Buffalo went 19-10 in Hurley’s first season, winning the program’s first-ever MAC East title. But a dip was expected after losing MAC Player of the Year, JavonMcCrea. Instead, Buffalo led both Kentucky and Wisconsin at halftime of their games. After slipping to 6-6 in MAC play on Feb. 14, Hurley brought everything back to basics. He showed his team film of the 1990 national title game, when UNLV blew out Duke 103-73, and talked about how hard they worked the next season to reverse course. Duke, of course, beat UNLV 79-77 in the national semifinals in 1991. And after Hurley’s motivation—plus a re-focus on skill work—Buffalo went on a streak of its own. The Bulls (23-9), led by forward Justin Moss (17.7 ppg) and guard Shannon Evans (15.4), have won eight straight games. They’ve become such a trendy upset pick that even President Obama selected them to upset West Virginia. “We lost three really heartbreaking games, our psyche was damaged,” Hurley said. “Give credit to the kids, it wasn’t easy to do. There was a lot of soul searching, but they took the season in a different direction.”
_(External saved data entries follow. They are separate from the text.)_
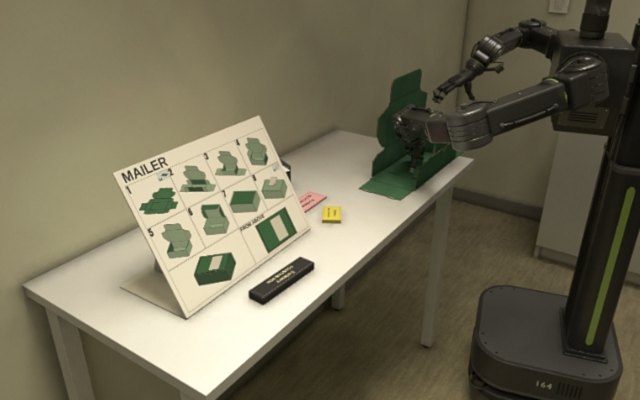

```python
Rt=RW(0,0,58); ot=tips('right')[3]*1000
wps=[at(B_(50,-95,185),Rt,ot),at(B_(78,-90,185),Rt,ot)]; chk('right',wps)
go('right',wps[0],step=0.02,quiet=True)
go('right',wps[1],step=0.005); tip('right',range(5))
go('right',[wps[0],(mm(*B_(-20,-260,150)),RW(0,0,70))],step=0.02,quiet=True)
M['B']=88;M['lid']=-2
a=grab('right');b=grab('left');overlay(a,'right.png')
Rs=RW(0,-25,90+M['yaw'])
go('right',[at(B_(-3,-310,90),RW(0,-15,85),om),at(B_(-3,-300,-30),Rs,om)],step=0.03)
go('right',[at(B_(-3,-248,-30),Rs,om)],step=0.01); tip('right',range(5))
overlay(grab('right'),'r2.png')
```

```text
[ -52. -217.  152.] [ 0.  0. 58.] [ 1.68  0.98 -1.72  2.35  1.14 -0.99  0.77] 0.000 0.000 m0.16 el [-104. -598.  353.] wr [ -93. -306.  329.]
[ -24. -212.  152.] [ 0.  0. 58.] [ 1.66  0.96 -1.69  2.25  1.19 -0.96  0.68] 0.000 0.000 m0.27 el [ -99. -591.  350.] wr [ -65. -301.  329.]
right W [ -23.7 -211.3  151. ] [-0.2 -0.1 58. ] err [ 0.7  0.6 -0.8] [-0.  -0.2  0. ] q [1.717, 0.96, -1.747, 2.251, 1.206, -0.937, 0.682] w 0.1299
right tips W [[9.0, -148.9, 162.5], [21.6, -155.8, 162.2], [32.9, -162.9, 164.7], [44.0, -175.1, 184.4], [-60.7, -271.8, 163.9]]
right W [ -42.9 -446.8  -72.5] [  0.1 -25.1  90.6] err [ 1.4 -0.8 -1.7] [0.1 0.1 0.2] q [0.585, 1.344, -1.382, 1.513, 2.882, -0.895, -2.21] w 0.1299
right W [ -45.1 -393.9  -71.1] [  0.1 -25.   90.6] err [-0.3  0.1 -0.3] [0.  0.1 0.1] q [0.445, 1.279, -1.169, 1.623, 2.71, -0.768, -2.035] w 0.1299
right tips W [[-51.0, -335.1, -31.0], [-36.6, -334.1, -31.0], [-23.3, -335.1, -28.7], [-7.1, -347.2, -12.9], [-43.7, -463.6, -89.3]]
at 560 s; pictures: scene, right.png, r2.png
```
And while Hurley’s rise is meteoric by any standard, this run has many speculating on where his ascension could continue. This year, anyway, it looks like he’ll return to Buffalo. He brings back four starters and has secured a top-flight recruiting class.

With no high-end jobs open, perhaps he stays for another few years. A few members of the Duke family hinted that they wouldn’t be surprised to see Hurley replace Krzyzewski one day, another name to add to the usual suspect list of replacements like Collins, Brey, Steve Wojciechowski, Tommy Amaker and Johnny Dawkins.

And while projecting that Hurley will succeed Coach K may seem premature, so would have imagining him leading a team to the NCAA tournament five years after entering the business. If you believe in serendipity, Hurley Sr. points out that the oldest of Bobby’s three children, daughter Cameron, is a freshman at Duke. Yes, she’s named after Cameron Indoor Stadium.

Krzyzewski chuckled when asked about the Hurley theory floating around the Duke family. “Who knows?” Krzyzewski said, sounding a bit annoyed. “After the next week, if we don’t win, they might want a guy to come in sooner than later. He’s certainly one of the guys mainly responsible for me still being here. It was a lot easier to coach with Bobby Hurley as your point guard.”

In Buffalo, Hurley has made history by capturing the school’s first-ever NCAA tournament berth. And while a bumpy path led him to Buffalo, his basketball pedigree and accelerated success certainly hint at a level of success in coaching that will leave him more satisfied than his playing career.